La suite va être aussi savoureuse. ‘Shoot Back’ puis ‘Love In The Streets’ font leur effet : des refrains parfaits et des mélodies imparables. On pense à Dio, au Priest, à toute cette grande époque des années 70 et 80. Ostrogoth est en forme et ravit la salle,  avec classe. Ensuite, on apprécie un petit ton, proche de Motörhead avec, de nouveau, des soli parfaits  interprétés par les nouveaux, parfaitement intégrés. Avec ‘Stormbringer’ le groupe balance un autre super moment de heavy au refrain bien troussé. Puis, après un moment à la fois épique et enlevé, le groupe propose un instrumental divin, avec ‘Lord Of Thunder’. Teinté d’un charme 70’s, il est plein de feeling et voit Josey s’emparer d’une guitare acoustique pour un joli rendu. L’enchaînement est parfait avec ‘Do It Right’, cette power ballade possède ce même charme à l’ancienne, pas si loin d’un Uriah Heep, son  côté accrocheur et son chant posé. Puis, avec ‘Last Stribe Standing’ le heavy revient au premier plan, porté par un riff, digne de Black Sabbath. Ce titre récent fait un joli carton. Il propose une excellente fin avec Mario à la batterie avec  un résultat sombre et épique, remarquable de feeling. Avec ‘Clouds’, on retrouve un autre titre du dernier Ep. Porté par un refrain en or, il fait un sacré tabac avec une puissante heavy qui fait plaisir à savourer.

La dernière ligne droite s’engage et elle va être torride. Ostrogoth balance un classique avec ‘Samurai’, Le morceau agit avec une bonne force heavy et un excellent break instrumental. Ce  court solo de guitare nous permet d’admirer une technique parfaite. ‘Too Hot’ est tout aussi excellente ; courte et nerveuse, elle nous offre un autre bon moment de heavy classique. Le final sur ‘Paris By Night’ et ‘Full Moon’s  Eyes’ est tout aussi bon. Ces deux classiques achevant un concert remarquable : même force métallique,  soin de la mélodie qui fait mouche et des refrains parfaits.

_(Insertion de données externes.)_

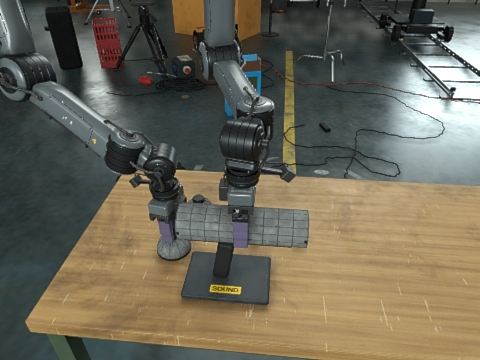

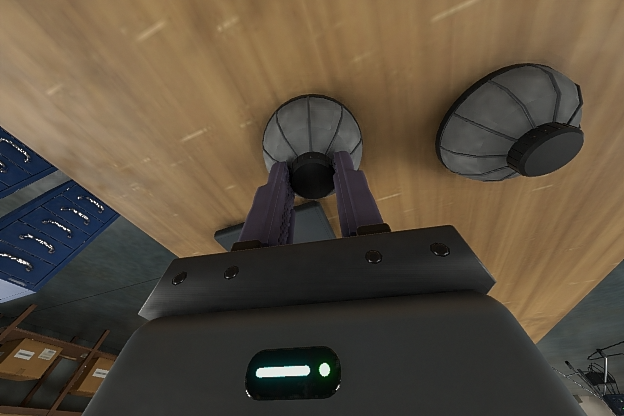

Ostrogoth a proposé un concert brillant, son nouveau line-up a assuré et il a fait plaisir aux amateurs de ce bon vieux son heavy métal. Il clôt une journée mémorable, à tous  points de vue, avec des prestations de haute volée.

Il nous reste à remercier l’organisation pour son accueil, son travail exceptionnel et, aussi, lui donner rendez-vous pour une nouvelle édition que l’on espère aussi réussie.